By Joanne Chiu and Avantika Chilkoti
U.S. stock futures recovered ground Friday, following the biggest rout in the American stock market since mid-March.
Futures tied to the Dow Jones Industrial Average gained 1.8%, suggesting that the blue-chips index will recover some of its losses from Thursday's 6.9% tumble. The pan-continental Stoxx Europe 600 climbed 0.9%.
U.S. stocks have rallied in recent weeks to erase most of this year's losses, until coming to a jarring halt Thursday. The optimism reflected in equities has been at odds with the reams of data signaling that the pace of the global economic recovery following the coronavirus pandemic is likely to be slow and uneven, with the threat of a second wave of infections that could dim prospects further.
A fear of missing out on the rebound in equities, optimism about the technology sector's prospects, the wall of cheap money unleashed by policy makers so far, and confidence the central banks will take more steps to shield major economies from the worst of the fallout have prompted the steep ascent in stocks since the end of March.
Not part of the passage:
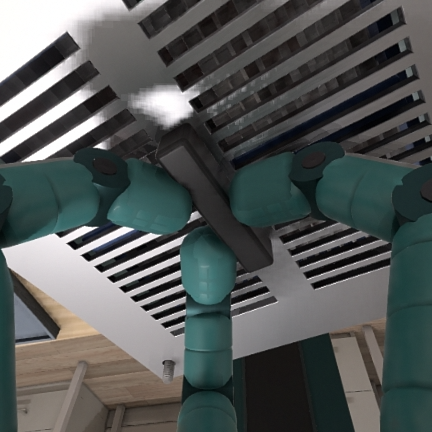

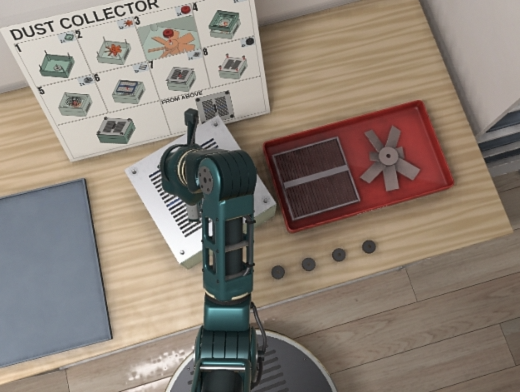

Some of those reasons may be back in play Friday, or markets may be seeing a temporary rebound, investors said.
"We can't discount the fact that there is a lot of money sitting on the sidelines," said Brian O'Reilly, head of market strategy for Mediolanum International Funds. "It's a trading market at the moment -- more than a long-term fundamentals market -- so on any setback like yesterday, you're likely to see people come in and bid the market higher."
Investors will get fresh cues on how the social unrest of the last few weeks and the slow reopening of the economy have impacted consumer sentiment when the University of Michigan discloses its latest index reading for the opening weeks of June at 10 a.m. ET.
Treasury Secretary Steven Mnuchin said Thursday that the government is weighing a second round of stimulus payments for Americans. That would help prop up spending and plug household budgets, adding to the $267 billion distributed by the Internal Revenue Service so far this year.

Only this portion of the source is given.